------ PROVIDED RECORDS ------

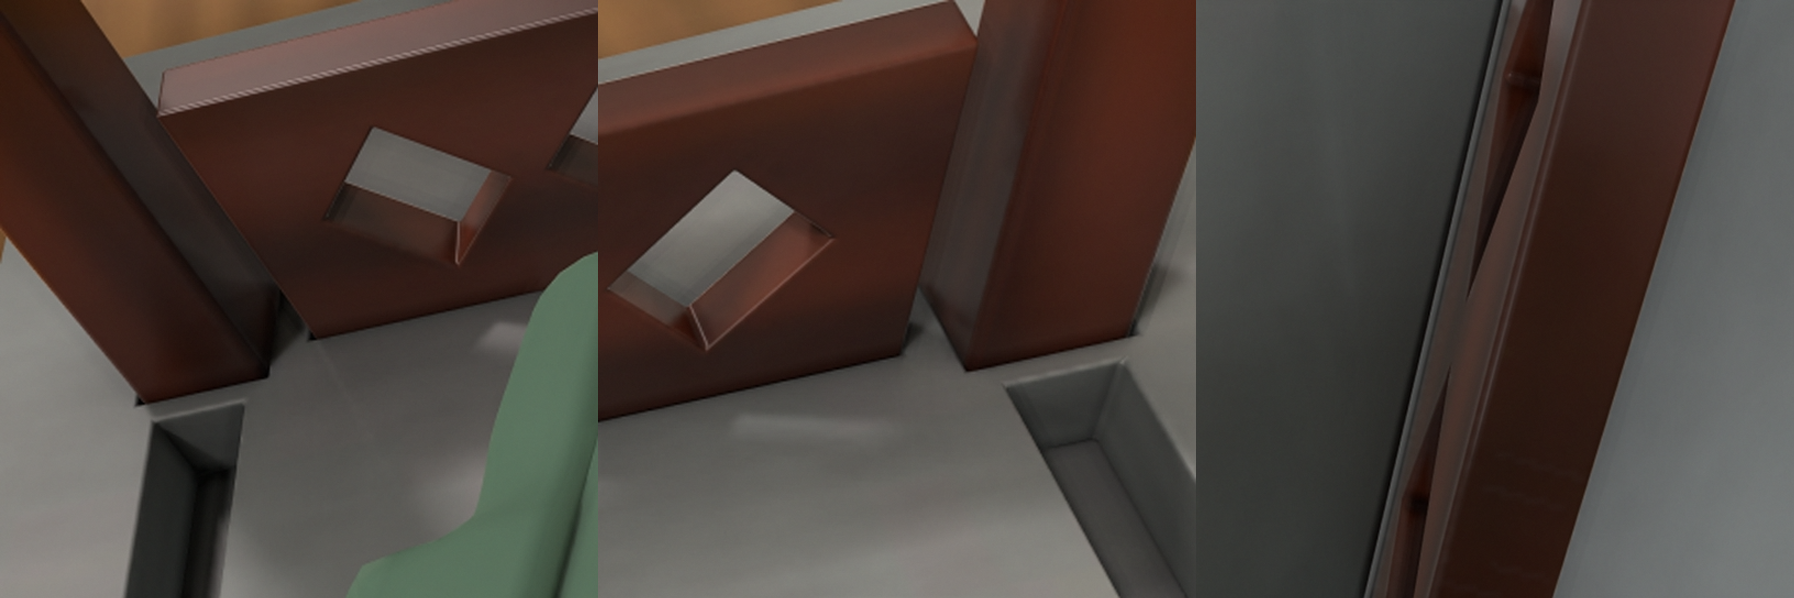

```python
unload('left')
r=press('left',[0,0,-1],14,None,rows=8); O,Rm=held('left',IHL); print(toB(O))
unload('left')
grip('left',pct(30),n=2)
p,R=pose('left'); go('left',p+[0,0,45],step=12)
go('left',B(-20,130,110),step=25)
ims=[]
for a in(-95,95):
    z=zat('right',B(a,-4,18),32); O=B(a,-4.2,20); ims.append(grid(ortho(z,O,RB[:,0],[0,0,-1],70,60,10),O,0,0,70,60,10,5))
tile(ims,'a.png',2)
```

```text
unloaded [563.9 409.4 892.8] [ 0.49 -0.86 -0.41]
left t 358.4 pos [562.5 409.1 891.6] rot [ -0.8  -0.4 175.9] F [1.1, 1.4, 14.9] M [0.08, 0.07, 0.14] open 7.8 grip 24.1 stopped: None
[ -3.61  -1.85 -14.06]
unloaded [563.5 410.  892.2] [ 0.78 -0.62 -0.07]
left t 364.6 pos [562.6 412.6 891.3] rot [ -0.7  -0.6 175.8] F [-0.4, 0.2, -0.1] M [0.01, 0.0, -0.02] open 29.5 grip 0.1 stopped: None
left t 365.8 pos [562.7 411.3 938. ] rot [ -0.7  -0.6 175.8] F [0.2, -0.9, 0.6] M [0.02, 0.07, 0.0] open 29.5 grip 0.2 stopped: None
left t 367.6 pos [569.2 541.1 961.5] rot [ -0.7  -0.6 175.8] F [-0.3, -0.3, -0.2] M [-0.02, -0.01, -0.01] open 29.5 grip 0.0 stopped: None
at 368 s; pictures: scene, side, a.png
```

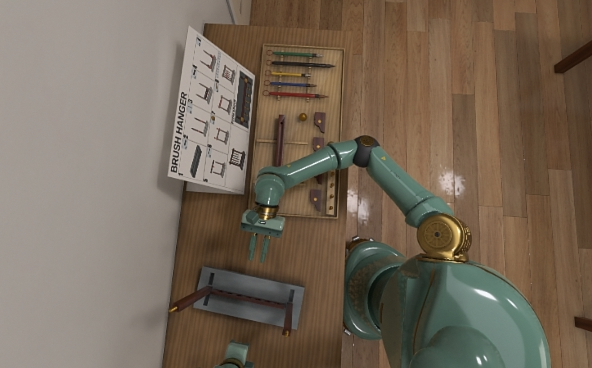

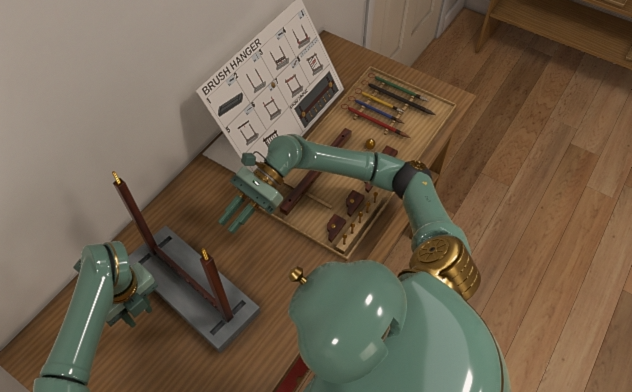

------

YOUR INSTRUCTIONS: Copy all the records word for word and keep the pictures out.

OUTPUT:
```python
unload('left')
r=press('left',[0,0,-1],14,None,rows=8); O,Rm=held('left',IHL); print(toB(O))
unload('left')
grip('left',pct(30),n=2)
p,R=pose('left'); go('left',p+[0,0,45],step=12)
go('left',B(-20,130,110),step=25)
ims=[]
for a in(-95,95):
    z=zat('right',B(a,-4,18),32); O=B(a,-4.2,20); ims.append(grid(ortho(z,O,RB[:,0],[0,0,-1],70,60,10),O,0,0,70,60,10,5))
tile(ims,'a.png',2)
```

```text
unloaded [563.9 409.4 892.8] [ 0.49 -0.86 -0.41]
left t 358.4 pos [562.5 409.1 891.6] rot [ -0.8  -0.4 175.9] F [1.1, 1.4, 14.9] M [0.08, 0.07, 0.14] open 7.8 grip 24.1 stopped: None
[ -3.61  -1.85 -14.06]
unloaded [563.5 410.  892.2] [ 0.78 -0.62 -0.07]
left t 364.6 pos [562.6 412.6 891.3] rot [ -0.7  -0.6 175.8] F [-0.4, 0.2, -0.1] M [0.01, 0.0, -0.02] open 29.5 grip 0.1 stopped: None
left t 365.8 pos [562.7 411.3 938. ] rot [ -0.7  -0.6 175.8] F [0.2, -0.9, 0.6] M [0.02, 0.07, 0.0] open 29.5 grip 0.2 stopped: None
left t 367.6 pos [569.2 541.1 961.5] rot [ -0.7  -0.6 175.8] F [-0.3, -0.3, -0.2] M [-0.02, -0.01, -0.01] open 29.5 grip 0.0 stopped: None
at 368 s; pictures: scene, side, a.png
```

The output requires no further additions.